Natural vent (also referred to as B-vent) hearth products take in combustion air from inside the home and vent products of combustion outside home via a brick and mortar chimney or pipe venting system installed through the roof. In Massachusetts, ventless natural gas fireplaces cannot be installed in a bedroom or bathroom. Continue reading to learn more about vented vs. ventless gas fireplaces to learn the best heating product option for your home.
Because they don’t require connection to a chimney or flue, ventless fireplaces can be inexpensively installed in almost any room of the house. According to the VGPA, ventless fireplaces can be safely operated in tight homes because “an unvented gas heating appliance would be operating less during the usage period.” This means that the amount of nitrogen dioxide in the room would be lower. Even that alternative to the wood-burning fireplace, the vented gas fireplace, is being installed in fewer numbers due to the rise of air-tight homes , which save energy by closing off all possible thermal passages.
Ventless fireplaces are more energy efficient than vented fireplaces because no heat escapes up the flue, so you’ll save money on gas utility bills. A note about fuel: Ventless fireplaces are powered by either natural gas (NG) or propane (LG), and while you can shop for models that display either the NG or LG designation, virtually any gas fireplace can be converted from one type of fuel to the other through the installation of a converter. In addition ventless gas log fireplaces have recently evolved into the contemporary designs of the modern home with fire effects that do not strive to mimic to appearance of wood but enhance the beauty of light with crushed colored fire glass and both natural stone and geo-metric shapes.
Vent-free gas log fireplaces have become very ornate with decorations rivaling the realism of vented gas fireplaces and wood burning fires. Whether you’re looking for a ventless propane wall heater, or a natural gas free-standing, let us help you stay warm throughout the colder months — shop our selection now. The first method, called dual fuel,” is where a vented gas logset is added to a fireplace already capable of burning wood.
Vented gas-log fireplaces have smoke and soot and require chimneys and chimney cleaning. According to NW Natural Appliance Center in Portland, Oregon, gas-log fireplaces are approximately 10 percent efficient and have similar efficiency ratings to wood-burning fireplaces. Of course, when you’re installing an outdoor firepit, there’s no need to worry about vented vs. vent free — all outdoor fireplaces burn and vent heat to the air outside!

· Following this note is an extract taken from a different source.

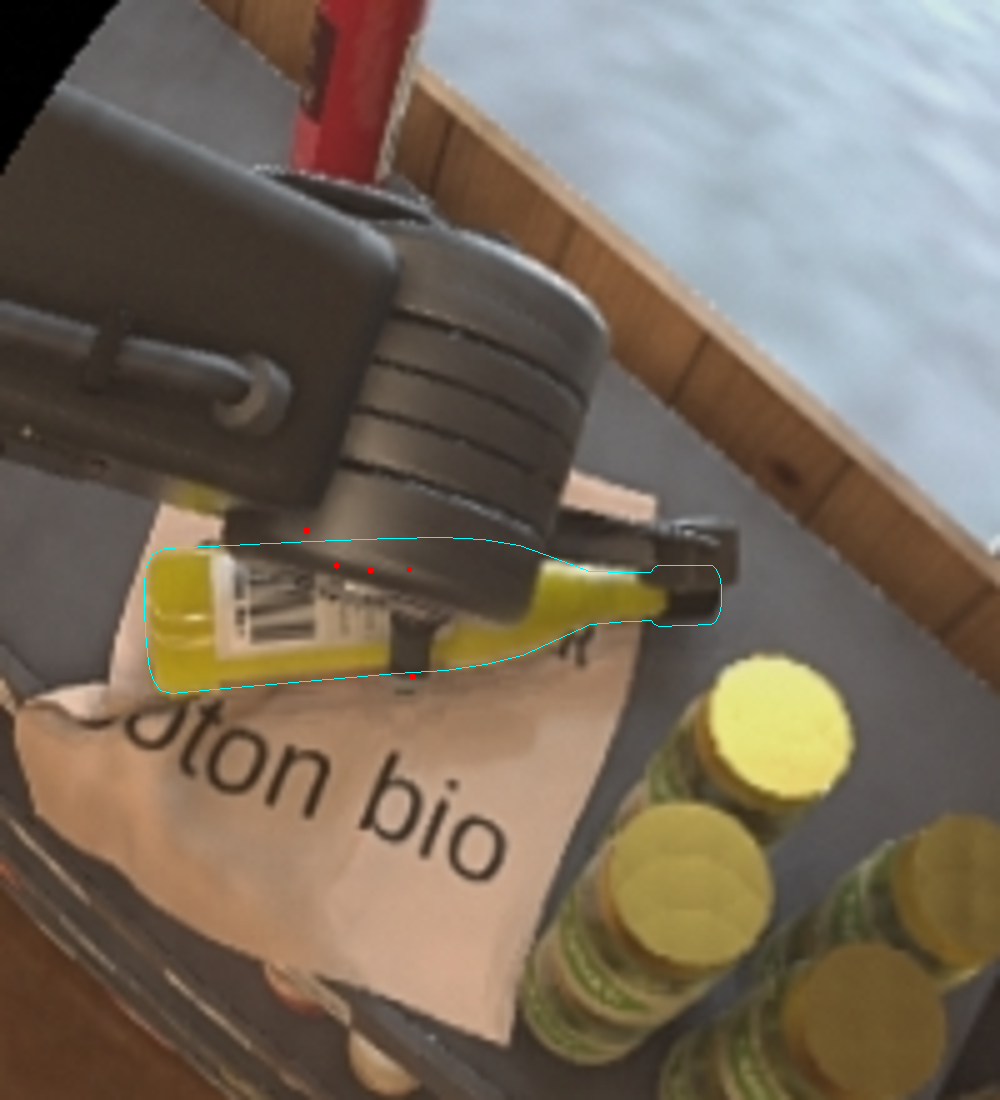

If you have a prefab wood-burning setup, you may or may not be able to install gas logs, though generally you’ll be able to install a vented system. Many people are concerned about carbon monoxide emissions from ventless gas log fireplaces. The efficiency of a vented gas log fireplace is far higher than that of a wood-burning system, which can provide as little as 10% heat from the energy generated.
This allows them far more versatility than traditional vented fireplaces that have to be installed in a traditional chimney setup. They are more efficient than wood-burning fireplaces, as most of the energy generated from burning natural gas is released into the home as heat. A vented fireplace is normally installed in a traditional chimney, often one that was originally designed as a wood-burning fireplace. Be sure to visit the fireplace models website for the top fireplaces on the market to buy.
Vented vs. Ventless Gas Log Fireplaces. Yellow vs. blue flame fireplaces can also be thought of in terms of realism”— that is, yellow flame logs more closely resemble wood-burning fireplaces, while blue flame logs tend to be more efficient and hotter. Let’s break down the similarities and differences between ventless and vented gas log fireplaces and learn what you need to know, so you can make the right choice for you and yours this season, whether it’s for holiday cheer or fun times in your outdoor oasis.